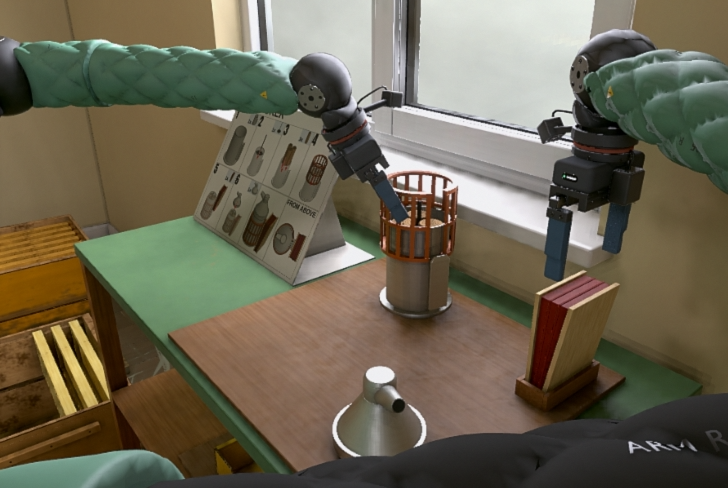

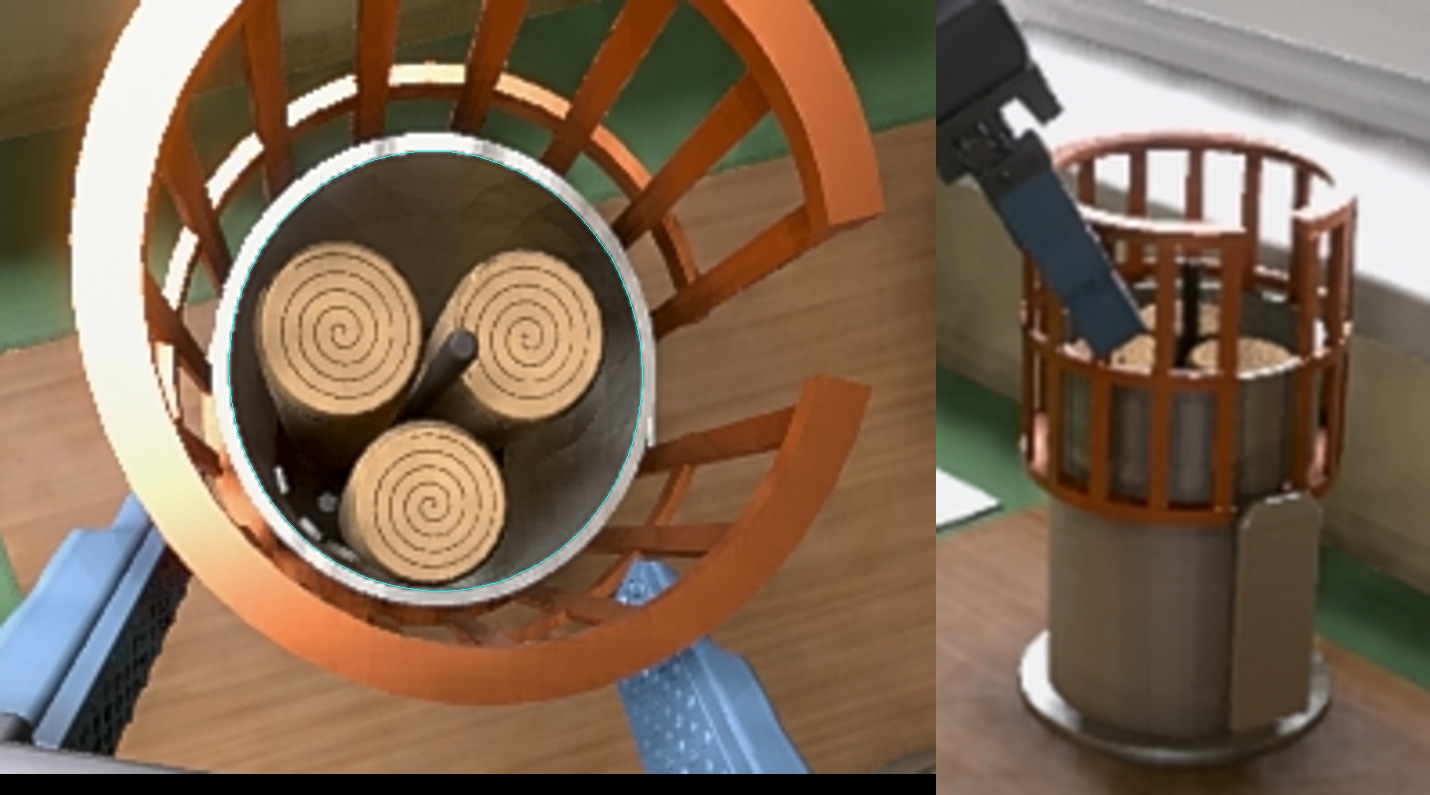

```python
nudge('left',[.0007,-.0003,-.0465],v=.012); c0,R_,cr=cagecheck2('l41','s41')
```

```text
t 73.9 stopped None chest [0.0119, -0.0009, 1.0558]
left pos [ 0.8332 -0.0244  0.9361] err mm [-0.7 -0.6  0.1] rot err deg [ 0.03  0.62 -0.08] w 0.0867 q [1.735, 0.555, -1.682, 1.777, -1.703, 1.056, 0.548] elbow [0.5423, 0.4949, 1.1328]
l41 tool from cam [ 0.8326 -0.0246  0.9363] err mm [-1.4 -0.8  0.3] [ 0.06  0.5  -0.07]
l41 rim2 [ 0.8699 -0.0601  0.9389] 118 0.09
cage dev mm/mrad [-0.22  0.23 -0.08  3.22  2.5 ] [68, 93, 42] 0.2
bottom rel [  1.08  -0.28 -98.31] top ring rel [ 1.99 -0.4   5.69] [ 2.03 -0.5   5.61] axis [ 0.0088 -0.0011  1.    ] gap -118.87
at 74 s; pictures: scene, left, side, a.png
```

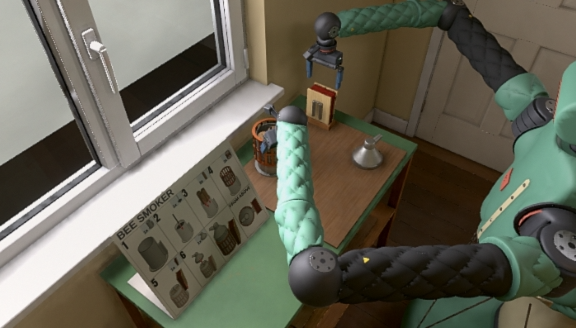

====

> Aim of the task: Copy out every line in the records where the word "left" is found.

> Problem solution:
nudge('left',[.0007,-.0003,-.0465],v=.012); c0,R_,cr=cagecheck2('l41','s41')
left pos [ 0.8332 -0.0244  0.9361] err mm [-0.7 -0.6  0.1] rot err deg [ 0.03  0.62 -0.08] w 0.0867 q [1.735, 0.555, -1.682, 1.777, -1.703, 1.056, 0.548] elbow [0.5423, 0.4949, 1.1328]
at 74 s; pictures: scene, left, side, a.png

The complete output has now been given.